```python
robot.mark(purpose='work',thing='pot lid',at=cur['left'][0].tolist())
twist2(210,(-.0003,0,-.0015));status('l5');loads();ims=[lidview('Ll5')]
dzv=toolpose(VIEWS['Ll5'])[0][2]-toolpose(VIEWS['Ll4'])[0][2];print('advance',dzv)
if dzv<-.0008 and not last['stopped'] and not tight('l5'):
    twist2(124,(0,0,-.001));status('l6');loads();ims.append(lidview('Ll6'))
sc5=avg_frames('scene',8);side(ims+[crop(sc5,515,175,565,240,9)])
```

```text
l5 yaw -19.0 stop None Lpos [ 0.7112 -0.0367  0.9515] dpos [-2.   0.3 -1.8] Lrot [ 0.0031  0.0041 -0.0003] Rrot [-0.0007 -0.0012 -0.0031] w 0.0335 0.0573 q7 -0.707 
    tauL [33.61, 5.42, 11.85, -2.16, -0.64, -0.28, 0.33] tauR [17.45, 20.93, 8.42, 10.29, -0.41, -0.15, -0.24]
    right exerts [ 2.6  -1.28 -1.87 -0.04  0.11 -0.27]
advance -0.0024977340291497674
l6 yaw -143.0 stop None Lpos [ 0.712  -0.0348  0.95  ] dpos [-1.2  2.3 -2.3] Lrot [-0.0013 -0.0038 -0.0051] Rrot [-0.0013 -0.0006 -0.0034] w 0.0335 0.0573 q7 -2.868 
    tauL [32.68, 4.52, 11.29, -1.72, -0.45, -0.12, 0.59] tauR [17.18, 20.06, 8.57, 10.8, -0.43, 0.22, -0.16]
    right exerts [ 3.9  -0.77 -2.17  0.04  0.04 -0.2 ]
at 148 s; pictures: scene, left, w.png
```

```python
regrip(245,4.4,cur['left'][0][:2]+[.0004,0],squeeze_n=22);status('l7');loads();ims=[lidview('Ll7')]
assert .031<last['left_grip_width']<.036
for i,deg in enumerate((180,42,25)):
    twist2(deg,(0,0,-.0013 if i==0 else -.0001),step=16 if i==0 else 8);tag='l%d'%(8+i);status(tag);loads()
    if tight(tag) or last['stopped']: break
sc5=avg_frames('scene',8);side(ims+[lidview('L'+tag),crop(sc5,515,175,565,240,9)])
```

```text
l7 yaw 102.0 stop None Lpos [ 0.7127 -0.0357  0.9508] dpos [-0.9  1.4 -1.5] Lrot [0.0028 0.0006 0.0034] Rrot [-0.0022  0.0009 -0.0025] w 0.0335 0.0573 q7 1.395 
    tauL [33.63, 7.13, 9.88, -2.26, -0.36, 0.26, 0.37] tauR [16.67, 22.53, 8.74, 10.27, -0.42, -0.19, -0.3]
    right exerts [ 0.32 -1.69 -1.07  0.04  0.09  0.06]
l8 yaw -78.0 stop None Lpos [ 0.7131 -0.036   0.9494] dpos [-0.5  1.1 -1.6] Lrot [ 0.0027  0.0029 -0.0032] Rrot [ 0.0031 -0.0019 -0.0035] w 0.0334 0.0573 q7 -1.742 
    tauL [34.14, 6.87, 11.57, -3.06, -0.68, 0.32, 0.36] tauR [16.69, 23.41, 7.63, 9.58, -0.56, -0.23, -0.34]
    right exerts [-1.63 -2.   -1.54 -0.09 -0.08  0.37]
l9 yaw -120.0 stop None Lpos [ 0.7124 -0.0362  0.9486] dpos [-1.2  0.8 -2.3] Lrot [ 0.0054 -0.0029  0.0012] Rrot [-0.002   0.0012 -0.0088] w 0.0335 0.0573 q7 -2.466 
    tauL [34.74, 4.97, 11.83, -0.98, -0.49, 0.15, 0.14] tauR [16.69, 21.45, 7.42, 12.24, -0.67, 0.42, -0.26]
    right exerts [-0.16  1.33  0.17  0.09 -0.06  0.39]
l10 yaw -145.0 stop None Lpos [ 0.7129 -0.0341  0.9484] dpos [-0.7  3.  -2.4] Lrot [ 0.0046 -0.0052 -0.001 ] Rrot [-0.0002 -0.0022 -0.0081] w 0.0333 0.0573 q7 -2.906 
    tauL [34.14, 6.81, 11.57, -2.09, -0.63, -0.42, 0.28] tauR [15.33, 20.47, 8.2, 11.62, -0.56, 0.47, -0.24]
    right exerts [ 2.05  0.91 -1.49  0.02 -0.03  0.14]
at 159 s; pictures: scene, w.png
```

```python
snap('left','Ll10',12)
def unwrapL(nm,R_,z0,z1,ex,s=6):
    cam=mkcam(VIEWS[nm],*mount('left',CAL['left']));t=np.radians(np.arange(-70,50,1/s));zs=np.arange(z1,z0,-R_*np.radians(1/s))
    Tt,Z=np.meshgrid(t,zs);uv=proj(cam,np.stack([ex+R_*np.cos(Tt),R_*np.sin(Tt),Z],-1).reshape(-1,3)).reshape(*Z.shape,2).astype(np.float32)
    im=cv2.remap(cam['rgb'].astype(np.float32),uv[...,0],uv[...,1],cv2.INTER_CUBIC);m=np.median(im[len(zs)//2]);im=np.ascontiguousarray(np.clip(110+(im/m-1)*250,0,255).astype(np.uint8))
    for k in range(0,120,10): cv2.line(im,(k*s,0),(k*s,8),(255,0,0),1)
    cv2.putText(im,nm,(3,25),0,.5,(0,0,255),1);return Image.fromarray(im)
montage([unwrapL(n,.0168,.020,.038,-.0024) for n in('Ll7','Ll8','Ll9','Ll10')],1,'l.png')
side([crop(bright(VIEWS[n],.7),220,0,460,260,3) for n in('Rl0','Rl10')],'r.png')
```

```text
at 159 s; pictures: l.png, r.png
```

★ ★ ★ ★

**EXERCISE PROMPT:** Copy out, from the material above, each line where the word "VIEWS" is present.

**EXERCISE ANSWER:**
dzv=toolpose(VIEWS['Ll5'])[0][2]-toolpose(VIEWS['Ll4'])[0][2];print('advance',dzv)
    cam=mkcam(VIEWS[nm],*mount('left',CAL['left']));t=np.radians(np.arange(-70,50,1/s));zs=np.arange(z1,z0,-R_*np.radians(1/s))
side([crop(bright(VIEWS[n],.7),220,0,460,260,3) for n in('Rl0','Rl10')],'r.png')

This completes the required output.